TOE SFRs How the SFR is Met

FCS_CKM.1(1)

FCS_COP.1(1)

The TOE generates RSA key establishment schemes conformant with FIPS 186-

3. RSA keys are used for encryption and decryption of keying material in

SSHv2 used for remote administration of the TOE. (Refer to FIPS 140-2

certificate # 1657)

FCS_CKM.4 The TOE meets all requirements specified in FIPS 140-2 for destruction of keys

through the module securely administering both cryptographic keys and other

critical security parameters (CSPs) such as passwords. (Refer to FIPS 140-2

certificate #1657)

FCS_CKM.1(2)

FCS_COP.1(2)

FCS_COP.1(3)

AES is used for RADIUS KeyWrap. The TOE provides key generation for AES

128-bit and 256-bit keys using a Random Number Generator that meets NIST

SP 800-90 DRBG as specified in FIPS 140-2 Annex C. The TOE provides

symmetric encryption and decryption capabilities using AES in CBC mode

(128, 256 bits) as described in FIPS PUB 197, “Advanced Encryption Standard

(AES)” and NIST SP 800-38A. (Refer to FIPS 140-2 certificate #1657)

FCS_COP.1(4) The TOE provides MD5 hashing for authentication of neighbor routers via

BGPv4, EIGRP, PIM-SMv2, and OSPFv2 with shared passwords. The hash

mechanism is implemented as specified in MD5 RFC 1321 and applied in

OSPFv2 (RFC 2328), BGPv4 (RFC 2385), MSDP (RFC 3618) for PIM-SMv2

(RFC 4601), and EIGRP (Cisco proprietary).

• OSPFv2 uses MD5 for authentication of routing updates, as defined in

appendix D of RFC 2328 (OSPF Version 2).

• BGPv4 uses MD5 for authentication of routing updates as defined in RFC

2385 (Protection of BGP Sessions via the TCP MD5 Signature Option).

• MSDP uses MD5 to secure and authenticate control messages for TCP

connections between two Multicast Source Discovery Protocol (MSDP)

peers across Protocol-Independent Multicast sparse-mode (PIM-SM)

domains, as defined in RFC 3618 (Multicast Source Discovery Protocol).

• EIGRP (Cisco proprietary) uses MD5 for authentication of routing updates.

Routing tables for IPv4 and IPv6 can be created and maintained manually using

static routes configured by the administrator.

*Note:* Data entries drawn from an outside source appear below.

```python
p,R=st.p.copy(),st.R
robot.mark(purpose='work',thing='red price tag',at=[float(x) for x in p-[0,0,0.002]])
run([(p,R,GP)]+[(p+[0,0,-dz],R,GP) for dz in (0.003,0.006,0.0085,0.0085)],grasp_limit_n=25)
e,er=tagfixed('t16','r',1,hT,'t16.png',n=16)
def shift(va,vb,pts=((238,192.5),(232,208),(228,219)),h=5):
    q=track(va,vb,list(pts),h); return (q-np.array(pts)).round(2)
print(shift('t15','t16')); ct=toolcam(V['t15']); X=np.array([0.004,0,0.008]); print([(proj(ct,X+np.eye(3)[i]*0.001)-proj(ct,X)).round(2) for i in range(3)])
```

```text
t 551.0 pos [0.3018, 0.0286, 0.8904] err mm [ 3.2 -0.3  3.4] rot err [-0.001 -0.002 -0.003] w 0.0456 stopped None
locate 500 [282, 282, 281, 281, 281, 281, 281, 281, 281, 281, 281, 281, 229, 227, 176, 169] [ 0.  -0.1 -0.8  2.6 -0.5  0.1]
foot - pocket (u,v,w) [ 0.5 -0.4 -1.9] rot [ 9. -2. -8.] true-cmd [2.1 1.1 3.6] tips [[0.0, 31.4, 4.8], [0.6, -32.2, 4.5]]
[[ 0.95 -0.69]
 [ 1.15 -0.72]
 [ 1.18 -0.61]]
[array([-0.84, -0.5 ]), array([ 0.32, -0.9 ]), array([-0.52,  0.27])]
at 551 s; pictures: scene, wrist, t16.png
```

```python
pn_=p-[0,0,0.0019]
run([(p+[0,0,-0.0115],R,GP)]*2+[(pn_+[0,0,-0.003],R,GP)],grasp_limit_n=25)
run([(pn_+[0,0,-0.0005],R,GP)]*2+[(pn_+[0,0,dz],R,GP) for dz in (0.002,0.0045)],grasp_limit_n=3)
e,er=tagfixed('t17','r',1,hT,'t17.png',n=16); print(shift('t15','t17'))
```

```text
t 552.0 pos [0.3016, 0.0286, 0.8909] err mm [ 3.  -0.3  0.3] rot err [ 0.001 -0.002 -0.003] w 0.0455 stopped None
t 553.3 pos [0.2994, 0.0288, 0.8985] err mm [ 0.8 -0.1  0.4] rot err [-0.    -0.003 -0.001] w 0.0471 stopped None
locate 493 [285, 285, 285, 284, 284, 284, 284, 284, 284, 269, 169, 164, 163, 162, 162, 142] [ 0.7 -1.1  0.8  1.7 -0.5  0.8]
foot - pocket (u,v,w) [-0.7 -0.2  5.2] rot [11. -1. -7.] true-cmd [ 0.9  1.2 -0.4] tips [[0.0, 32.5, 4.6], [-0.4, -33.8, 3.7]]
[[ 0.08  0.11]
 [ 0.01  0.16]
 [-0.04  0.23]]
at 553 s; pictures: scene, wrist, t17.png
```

Use of routing protocols in IPv4

or IPv6 is not required to support or enforce any TOE security functionality

including filtering of IPv4 or IPv6 traffic. EIGRP supports MD5-authenticated

routing updates with IPv6 or IPv4, as does BGPv4 and PIM-SMv2 while

OSPFv2 routing protocol support MD5-authenticated routing updates for IPv4

only.

It is noted that per the FIPS Security Policy, that MD5 is not a validated

algorithm during FIPS mode of operation. For additional security, it is

recommended router protocol traffic also be isolated to separate VLANs.

FCS_SSH_EXT.1 The TOE implements SSHv2 (telnet is disabled in the evaluated configuration).

SSHv2 sessions are limited to a configurable session timeout period of 120

seconds, a maximum number of failed authentication attempts limited to 3, and

will be rekeyed upon request from the SSH client. SSH connections will be

dropped if the TOE receives a packet larger than 35,000 bytes. The TOE’s

implementation of SSHv2 supports hashing algorithms hmac-sha1, hmac-sha1-

96 and hmac-md5. The TOE can also be configured to use only one of the

identified DH groups for key exchange. The available groups include Diffie

Hellman group 14, group 16, and group 2.